La idea de la libertad en el romanticismo se inspira en las ideas roussonianas: el ser humano hace en estado de bondad y libre, y es la sociedad la que lo pervierte y encadena; de este principio se deriva, en lo político, el pacto social, que supuestamente firman unos hombres para convivir; la noción de democracia queda limitada a esta interpretación, se prescinde de los cuerpos sociales intermedios y naturales –que se consideran obstáculos para el ejercicio de la libertad individualista– y la máxima un hombre, un voto deviene en dogma.
Otro rasgo del romanticismo es, como consecuencia de lo anterior, un ansia de retorno a lo natural; si, literariamente, esto se plasma en el exotismo y en el mito del buen salvaje, políticamente da lugar al nacionalismo, esto es, a volver la vista a las realidades naturales, la raza, la lengua, las costumbres ancestrales, la geografía… Lo primario, lo inmediato, lo local, lo espontáneo, se alza frente a lo construido por el esfuerzo de la inteligencia.
Según esta interpretación, la nación es, exclusivamente, la tierra donde uno ha nacido, y la patria, la tierra de tus padres; no hay que recordar que los significados políticos de estos términos provienen de la Revolución francesa, hija de la Ilustración y del Romanticismo.
El nacionalismo romántico se basa, pues, en el sentimiento; de ahí la popularidad que pueden obtener los movimientos nacionalistas entre las masas; en unos casos, el nacionalismo sirvió para unir lo disperso (Italia, Alemania), pero en la mayoría para separar la unido por la historia, las leyes y el sentido común.
Tampoco hay que olvidar que, su versión decimonónica, el romanticismo se escindió en dos vertientes: la revolucionaria liberal y la tradicionalista católica, ambas sustentadas, como es lógico, en la emotividad.
5. Véanse los grandes nombres del romanticismo en el siglo XIX… En Alemania, Fichte con sus Discursos a la Nación alemana; más tarde, a finales del siglo, el movimiento de Las Aves de Paso recogería toda la mística romántica, con sus hogueras en las cumbres, su invocación a la juventud (¿herencia del Sturm und Drang?), su antisemitismo y su mitología wagneriana de fondo. En Inglaterra, el estrambótico Lord Byron moriría luchando por la independencia de la nación griega frente al Imperio Otomano; posteriormente, otra representación del romanticismo sería la vida disipada de Óscar Wilde o la falsificación de la historia, en concreto de la Edad Media, en Walter Scott,
En Francia, tenemos a un Chateaubriand en el lado tradicional y católico o, en otro extremo, a un Víctor Hugo, sin dejar de mencionar a Aurora Dupin (Jorge Sand) en su aventura mallorquina con el también romántico Chopin. En Italia, Manzoni y Leopardi, como inspirador de los garibaldinos este último. En EE.UU., el tenebrismo morboso de Edgar Allan Poe o la grandilocuencia poética de Walt Whitman.
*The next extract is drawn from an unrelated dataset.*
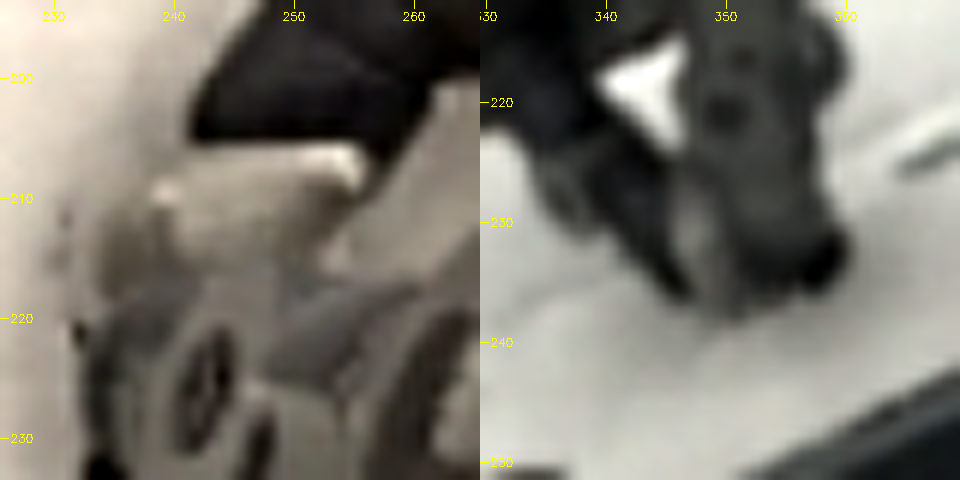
No se trata en absoluto de desmerecer las cualidades literarias de todos estos personajes, ni su ímpetu revolucionario en algunos casos o sus méritos personales en otros; lo importante es reconocer en ellos la impronta nacionalista como consecuencia de su filiación romántica.
Y, en el caso de España, bastante más conocido por nosotros como es lógico, no hay que olvidar los orígenes románticos de los nacionalismos separatistas interiores: el vascongado, con el racismo de Sabino Arana, el catalán con su, en principio, inocua Renaixença en torno al idioma (aunque también hay abundantes casos testimoniales de racismo); el gallego, igualmente de base idiomática o, escasamente, étnica.
El romanticismo, como ideología, sustenta el siglo XIX, si bien en la segunda mitad entra en colisión con el positivismo realista. Es cuestión de preguntarnos si no llega también al XX en algunas de sus manifestaciones ideológicas y, también, si nos alcanza a nosotros, como intentaré demostrar más tarde; acaso, en teoría de Eugenio d'Ors, se trata de una constante en la historia, en oposición a la fortaleza presidida por el clasicismo.
6. Al llegar a este punto, y al aludir al clasicismo, no está de más que traigamos a colación algunos testimonios que se han opuesto ideológicamente al romanticismo y a sus secuelas en lo ideológico y en lo cultural. Empezamos por Ortega y Gasset, que lo define como «una voluptuosidad de infinitudes, un ansia de integridad ilimitada. Es un quererlo todo y ser incapaz de renunciar a nada».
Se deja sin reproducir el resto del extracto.